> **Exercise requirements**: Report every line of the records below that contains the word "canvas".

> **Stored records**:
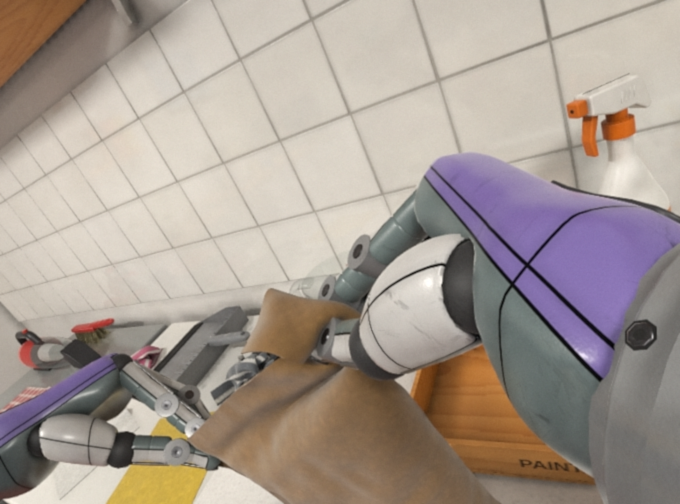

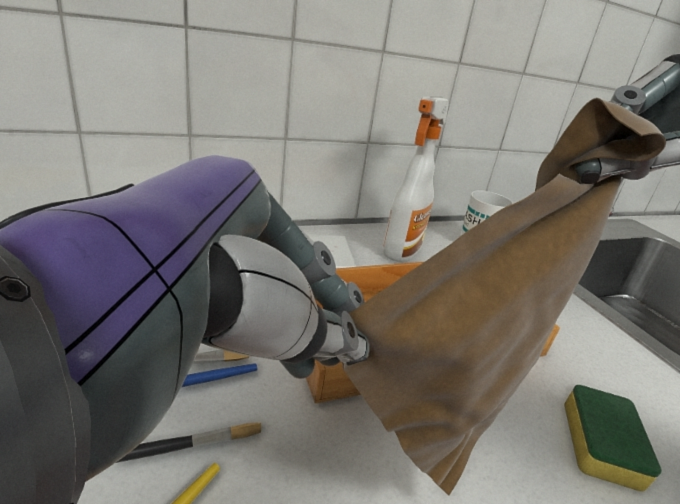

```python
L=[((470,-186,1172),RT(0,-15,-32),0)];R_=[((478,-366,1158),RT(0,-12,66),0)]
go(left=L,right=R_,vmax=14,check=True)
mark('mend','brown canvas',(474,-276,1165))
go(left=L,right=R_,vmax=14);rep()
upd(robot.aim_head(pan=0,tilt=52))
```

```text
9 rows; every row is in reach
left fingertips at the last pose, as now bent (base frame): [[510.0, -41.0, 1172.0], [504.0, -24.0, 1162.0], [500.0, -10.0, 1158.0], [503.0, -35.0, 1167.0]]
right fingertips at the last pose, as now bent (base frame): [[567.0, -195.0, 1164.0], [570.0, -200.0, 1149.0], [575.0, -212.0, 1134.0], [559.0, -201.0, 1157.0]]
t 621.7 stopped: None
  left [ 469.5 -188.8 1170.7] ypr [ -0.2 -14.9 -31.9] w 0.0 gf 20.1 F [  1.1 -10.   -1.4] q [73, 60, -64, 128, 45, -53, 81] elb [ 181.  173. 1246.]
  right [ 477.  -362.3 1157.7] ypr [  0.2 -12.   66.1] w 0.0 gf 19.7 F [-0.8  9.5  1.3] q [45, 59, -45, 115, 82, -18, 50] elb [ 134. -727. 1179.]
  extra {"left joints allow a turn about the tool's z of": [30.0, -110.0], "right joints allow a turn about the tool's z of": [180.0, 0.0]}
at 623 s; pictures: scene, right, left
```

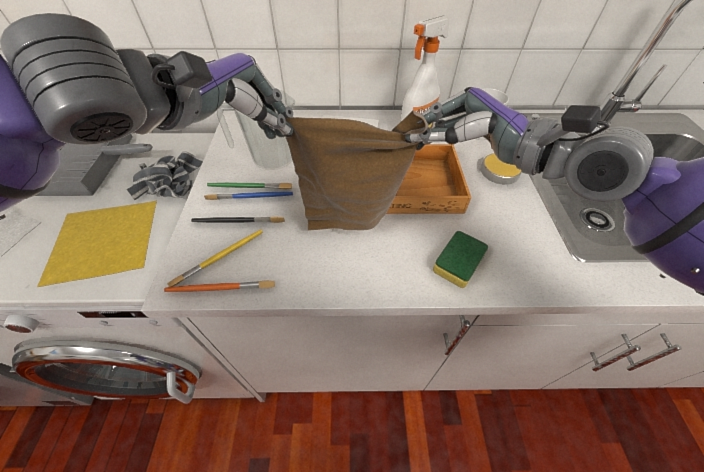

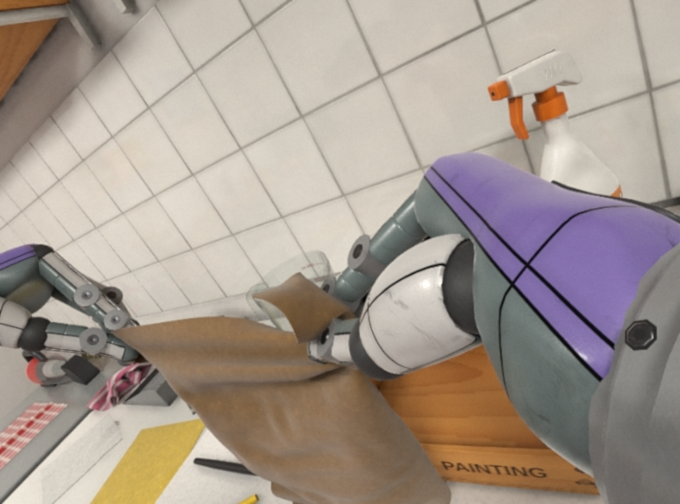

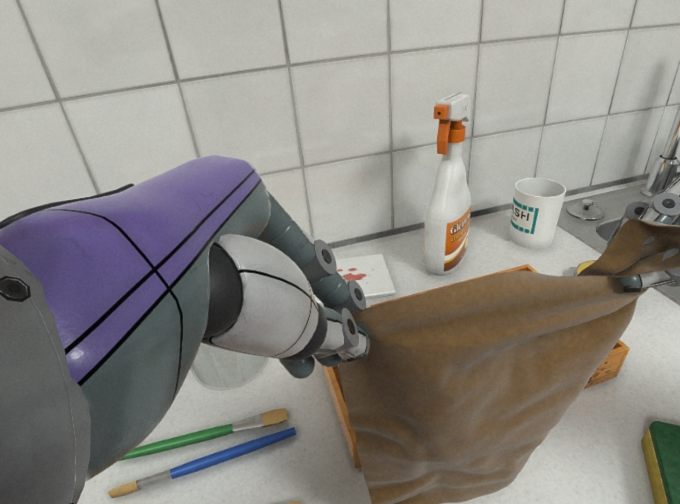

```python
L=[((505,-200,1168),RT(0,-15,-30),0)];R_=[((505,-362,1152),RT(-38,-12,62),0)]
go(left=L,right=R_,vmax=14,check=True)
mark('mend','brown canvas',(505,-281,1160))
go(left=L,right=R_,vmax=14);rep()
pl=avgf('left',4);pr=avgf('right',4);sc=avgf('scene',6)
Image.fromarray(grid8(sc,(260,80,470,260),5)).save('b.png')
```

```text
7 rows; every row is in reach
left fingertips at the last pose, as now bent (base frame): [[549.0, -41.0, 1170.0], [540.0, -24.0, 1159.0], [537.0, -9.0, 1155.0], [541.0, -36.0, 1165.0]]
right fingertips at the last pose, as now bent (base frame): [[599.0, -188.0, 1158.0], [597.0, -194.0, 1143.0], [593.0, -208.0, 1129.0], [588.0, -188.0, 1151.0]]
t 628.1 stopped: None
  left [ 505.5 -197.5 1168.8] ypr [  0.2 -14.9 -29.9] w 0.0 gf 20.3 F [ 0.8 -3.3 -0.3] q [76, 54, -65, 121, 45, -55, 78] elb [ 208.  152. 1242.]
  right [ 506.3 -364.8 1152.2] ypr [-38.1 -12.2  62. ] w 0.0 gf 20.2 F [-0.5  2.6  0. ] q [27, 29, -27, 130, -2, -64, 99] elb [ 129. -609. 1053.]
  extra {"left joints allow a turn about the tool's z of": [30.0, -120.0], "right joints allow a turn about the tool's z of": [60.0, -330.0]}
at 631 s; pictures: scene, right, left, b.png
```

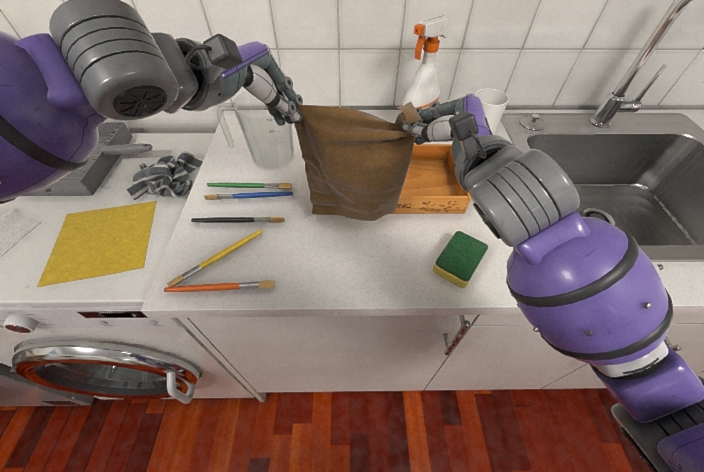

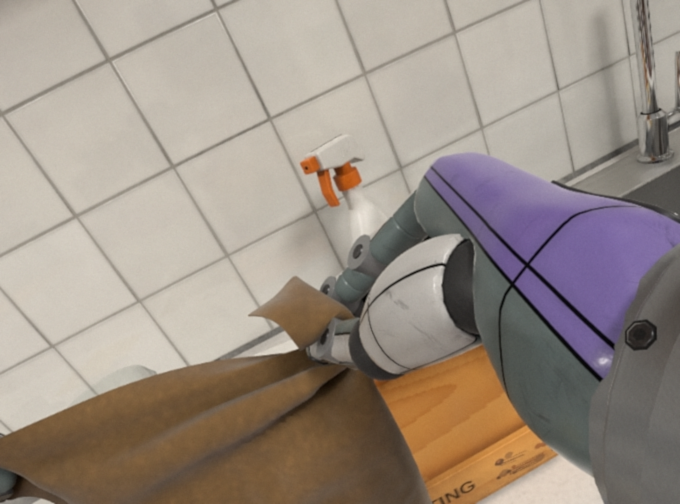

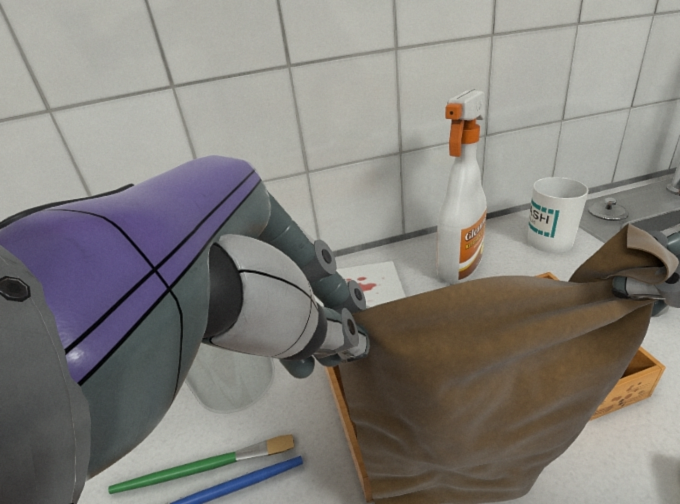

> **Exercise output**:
mark('mend','brown canvas',(474,-276,1165))
mark('mend','brown canvas',(505,-281,1160))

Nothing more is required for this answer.